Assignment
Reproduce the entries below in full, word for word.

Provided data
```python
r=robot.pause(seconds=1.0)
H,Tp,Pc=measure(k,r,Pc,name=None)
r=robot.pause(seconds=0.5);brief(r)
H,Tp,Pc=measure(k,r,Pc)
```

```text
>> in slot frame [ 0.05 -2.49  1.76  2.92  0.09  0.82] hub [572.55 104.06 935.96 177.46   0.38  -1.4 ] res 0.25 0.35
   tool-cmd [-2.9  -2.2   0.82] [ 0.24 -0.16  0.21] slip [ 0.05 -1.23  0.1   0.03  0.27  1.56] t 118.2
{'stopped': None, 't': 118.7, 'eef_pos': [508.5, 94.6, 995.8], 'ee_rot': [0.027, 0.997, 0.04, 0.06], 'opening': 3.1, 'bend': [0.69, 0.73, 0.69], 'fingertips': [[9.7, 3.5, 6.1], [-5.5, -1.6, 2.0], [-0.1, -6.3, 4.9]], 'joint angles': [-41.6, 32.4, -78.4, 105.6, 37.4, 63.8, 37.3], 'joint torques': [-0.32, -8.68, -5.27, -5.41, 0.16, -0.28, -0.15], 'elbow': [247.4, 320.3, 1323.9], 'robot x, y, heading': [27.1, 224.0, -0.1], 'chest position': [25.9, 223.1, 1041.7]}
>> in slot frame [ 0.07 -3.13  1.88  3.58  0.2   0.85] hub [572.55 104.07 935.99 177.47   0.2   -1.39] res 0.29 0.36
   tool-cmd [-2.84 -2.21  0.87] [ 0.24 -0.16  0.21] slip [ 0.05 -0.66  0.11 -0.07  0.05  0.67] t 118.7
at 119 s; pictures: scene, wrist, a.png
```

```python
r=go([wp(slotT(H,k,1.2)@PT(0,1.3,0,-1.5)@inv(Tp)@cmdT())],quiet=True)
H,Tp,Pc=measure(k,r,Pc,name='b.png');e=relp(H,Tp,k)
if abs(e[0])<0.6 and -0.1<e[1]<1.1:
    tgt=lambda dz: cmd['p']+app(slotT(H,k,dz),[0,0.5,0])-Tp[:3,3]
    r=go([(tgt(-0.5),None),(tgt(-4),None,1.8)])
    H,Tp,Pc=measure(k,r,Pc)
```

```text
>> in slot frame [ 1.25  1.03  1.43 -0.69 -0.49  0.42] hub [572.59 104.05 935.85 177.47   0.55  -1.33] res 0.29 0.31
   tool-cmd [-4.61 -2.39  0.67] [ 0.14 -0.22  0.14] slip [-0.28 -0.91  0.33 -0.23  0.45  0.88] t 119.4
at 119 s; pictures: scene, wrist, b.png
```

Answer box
```python
r=robot.pause(seconds=1.0)
H,Tp,Pc=measure(k,r,Pc,name=None)
r=robot.pause(seconds=0.5);brief(r)
H,Tp,Pc=measure(k,r,Pc)
```

```text
>> in slot frame [ 0.05 -2.49  1.76  2.92  0.09  0.82] hub [572.55 104.06 935.96 177.46   0.38  -1.4 ] res 0.25 0.35
   tool-cmd [-2.9  -2.2   0.82] [ 0.24 -0.16  0.21] slip [ 0.05 -1.23  0.1   0.03  0.27  1.56] t 118.2
{'stopped': None, 't': 118.7, 'eef_pos': [508.5, 94.6, 995.8], 'ee_rot': [0.027, 0.997, 0.04, 0.06], 'opening': 3.1, 'bend': [0.69, 0.73, 0.69], 'fingertips': [[9.7, 3.5, 6.1], [-5.5, -1.6, 2.0], [-0.1, -6.3, 4.9]], 'joint angles': [-41.6, 32.4, -78.4, 105.6, 37.4, 63.8, 37.3], 'joint torques': [-0.32, -8.68, -5.27, -5.41, 0.16, -0.28, -0.15], 'elbow': [247.4, 320.3, 1323.9], 'robot x, y, heading': [27.1, 224.0, -0.1], 'chest position': [25.9, 223.1, 1041.7]}
>> in slot frame [ 0.07 -3.13  1.88  3.58  0.2   0.85] hub [572.55 104.07 935.99 177.47   0.2   -1.39] res 0.29 0.36
   tool-cmd [-2.84 -2.21  0.87] [ 0.24 -0.16  0.21] slip [ 0.05 -0.66  0.11 -0.07  0.05  0.67] t 118.7
at 119 s; pictures: scene, wrist, a.png
```

```python
r=go([wp(slotT(H,k,1.2)@PT(0,1.3,0,-1.5)@inv(Tp)@cmdT())],quiet=True)
H,Tp,Pc=measure(k,r,Pc,name='b.png');e=relp(H,Tp,k)
if abs(e[0])<0.6 and -0.1<e[1]<1.1:
    tgt=lambda dz: cmd['p']+app(slotT(H,k,dz),[0,0.5,0])-Tp[:3,3]
    r=go([(tgt(-0.5),None),(tgt(-4),None,1.8)])
    H,Tp,Pc=measure(k,r,Pc)
```

```text
>> in slot frame [ 1.25  1.03  1.43 -0.69 -0.49  0.42] hub [572.59 104.05 935.85 177.47   0.55  -1.33] res 0.29 0.31
   tool-cmd [-4.61 -2.39  0.67] [ 0.14 -0.22  0.14] slip [-0.28 -0.91  0.33 -0.23  0.45  0.88] t 119.4
at 119 s; pictures: scene, wrist, b.png
```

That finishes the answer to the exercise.